Numerical analysis of the Oseen-type Peterlin viscoelastic model by the stabilized Lagrange-Galerkin method, Part I: A nonlinear scheme

TL;DR

This paper introduces a nonlinear stabilized Lagrange-Galerkin scheme for the Oseen-type Peterlin viscoelastic model, achieving optimal error estimates without mesh-time step restrictions in 2D.

Contribution

It develops a novel nonlinear scheme combining characteristics and stabilization methods, with proven optimal convergence orders for both diffusive and non-diffusive models.

Findings

Error estimates with optimal convergence order

Scheme is efficient with fewer degrees of freedom

Numerical experiments confirm theoretical results

Abstract

We present a nonlinear stabilized Lagrange-Galerkin scheme for the Oseen-type Peterlin viscoelastic model.

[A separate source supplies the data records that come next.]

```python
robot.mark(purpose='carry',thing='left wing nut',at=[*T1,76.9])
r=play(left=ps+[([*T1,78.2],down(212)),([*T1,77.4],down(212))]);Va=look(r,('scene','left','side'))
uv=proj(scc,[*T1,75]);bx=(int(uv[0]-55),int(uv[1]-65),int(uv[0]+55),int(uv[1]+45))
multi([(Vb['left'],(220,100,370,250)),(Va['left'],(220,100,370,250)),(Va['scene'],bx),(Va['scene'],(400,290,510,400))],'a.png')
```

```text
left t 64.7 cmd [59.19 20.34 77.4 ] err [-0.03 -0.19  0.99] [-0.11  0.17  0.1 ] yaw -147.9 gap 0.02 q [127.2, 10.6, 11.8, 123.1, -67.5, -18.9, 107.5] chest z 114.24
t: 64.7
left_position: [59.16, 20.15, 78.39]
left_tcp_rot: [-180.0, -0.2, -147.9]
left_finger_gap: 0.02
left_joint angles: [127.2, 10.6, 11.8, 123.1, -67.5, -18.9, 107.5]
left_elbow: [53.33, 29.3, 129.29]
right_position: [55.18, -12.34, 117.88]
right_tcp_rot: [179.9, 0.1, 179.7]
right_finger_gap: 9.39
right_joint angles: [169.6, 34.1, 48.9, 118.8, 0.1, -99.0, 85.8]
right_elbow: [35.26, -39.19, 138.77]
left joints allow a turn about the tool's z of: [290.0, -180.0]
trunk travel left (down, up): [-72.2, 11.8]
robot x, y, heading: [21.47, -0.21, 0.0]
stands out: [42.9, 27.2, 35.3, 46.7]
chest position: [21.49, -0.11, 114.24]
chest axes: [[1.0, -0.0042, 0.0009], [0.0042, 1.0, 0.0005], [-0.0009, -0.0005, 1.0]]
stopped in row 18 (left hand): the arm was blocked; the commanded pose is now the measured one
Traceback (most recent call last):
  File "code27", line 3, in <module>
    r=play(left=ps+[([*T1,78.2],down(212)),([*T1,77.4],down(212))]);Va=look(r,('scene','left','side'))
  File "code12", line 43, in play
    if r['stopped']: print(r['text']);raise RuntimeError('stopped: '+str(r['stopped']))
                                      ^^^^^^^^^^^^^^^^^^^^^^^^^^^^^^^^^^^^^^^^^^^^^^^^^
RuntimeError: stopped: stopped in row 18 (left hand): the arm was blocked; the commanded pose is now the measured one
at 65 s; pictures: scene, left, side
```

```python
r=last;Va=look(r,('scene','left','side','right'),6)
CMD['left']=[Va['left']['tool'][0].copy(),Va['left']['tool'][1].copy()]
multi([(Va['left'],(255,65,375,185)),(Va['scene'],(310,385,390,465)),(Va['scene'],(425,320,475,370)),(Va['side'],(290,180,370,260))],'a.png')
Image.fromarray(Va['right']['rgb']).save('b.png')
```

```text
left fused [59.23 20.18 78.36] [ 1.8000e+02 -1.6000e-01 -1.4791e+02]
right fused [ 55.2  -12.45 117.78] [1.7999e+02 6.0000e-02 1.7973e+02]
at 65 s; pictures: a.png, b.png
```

Our scheme is a combination of the method of characteristics and Brezzi-Pitk\"aranta's stabilization method for the conforming linear elements, which yields an efficient computation with a small number of degrees of freedom. We prove error estimates with the optimal convergence order without any relation between the time increment and the mesh size. The result is valid for both the diffusive and non-diffusive models for the conformation tensor in two space dimensions. We introduce an additional term that yields a suitable structural property and allows us to obtain required energy estimate. The theoretical convergence orders are confirmed by numerical experiments. In a forthcoming paper, Part II, a linear scheme is proposed and the corresponding error estimates are proved in two and three space dimensions for the diffusive model.